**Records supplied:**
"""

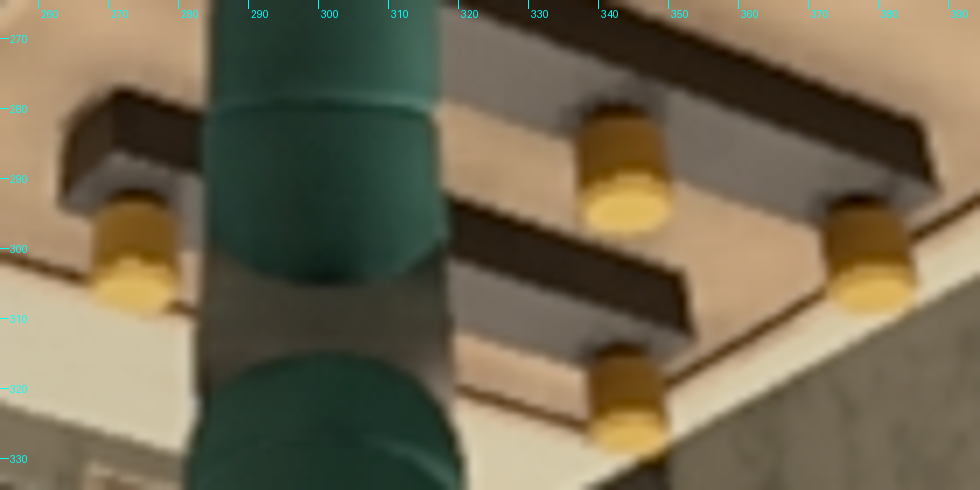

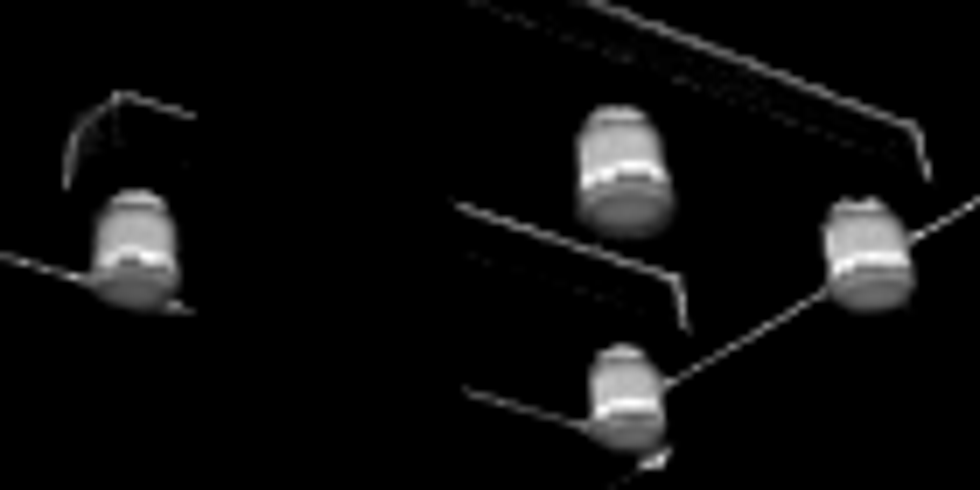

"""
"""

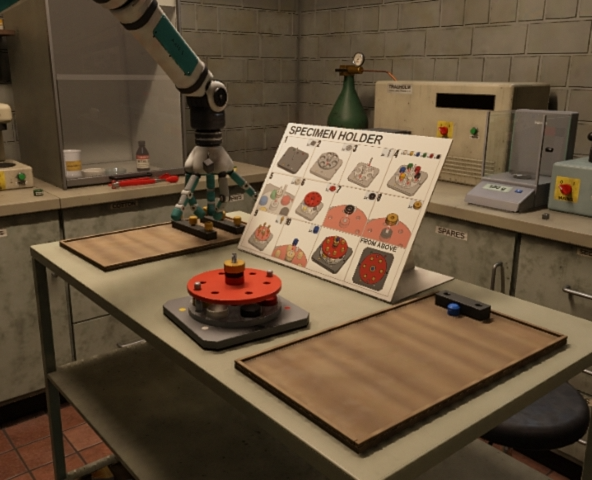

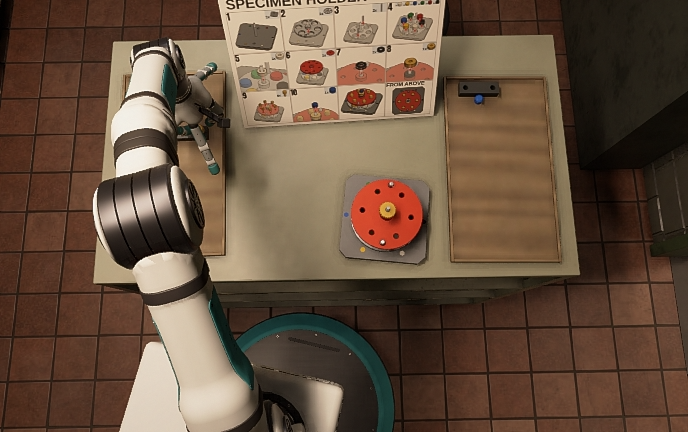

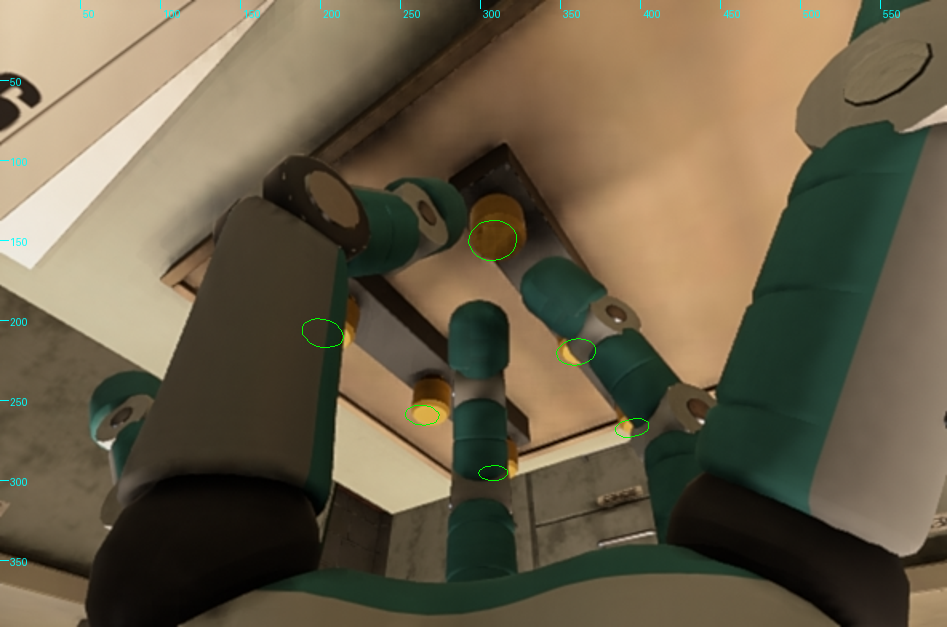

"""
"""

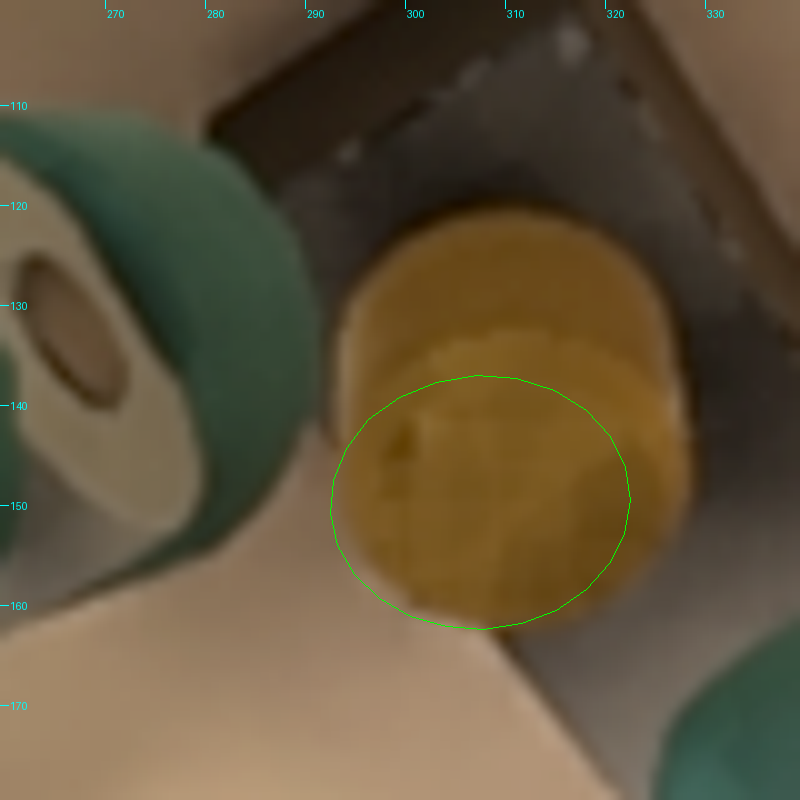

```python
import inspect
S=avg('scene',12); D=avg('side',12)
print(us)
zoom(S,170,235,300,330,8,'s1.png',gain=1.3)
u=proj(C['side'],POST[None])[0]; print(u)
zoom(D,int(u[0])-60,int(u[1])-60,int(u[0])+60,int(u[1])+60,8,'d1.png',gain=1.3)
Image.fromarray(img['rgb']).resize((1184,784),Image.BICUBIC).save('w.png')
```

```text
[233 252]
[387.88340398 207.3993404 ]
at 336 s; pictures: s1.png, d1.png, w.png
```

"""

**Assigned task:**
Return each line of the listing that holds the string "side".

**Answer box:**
S=avg('scene',12); D=avg('side',12)
u=proj(C['side'],POST[None])[0]; print(u)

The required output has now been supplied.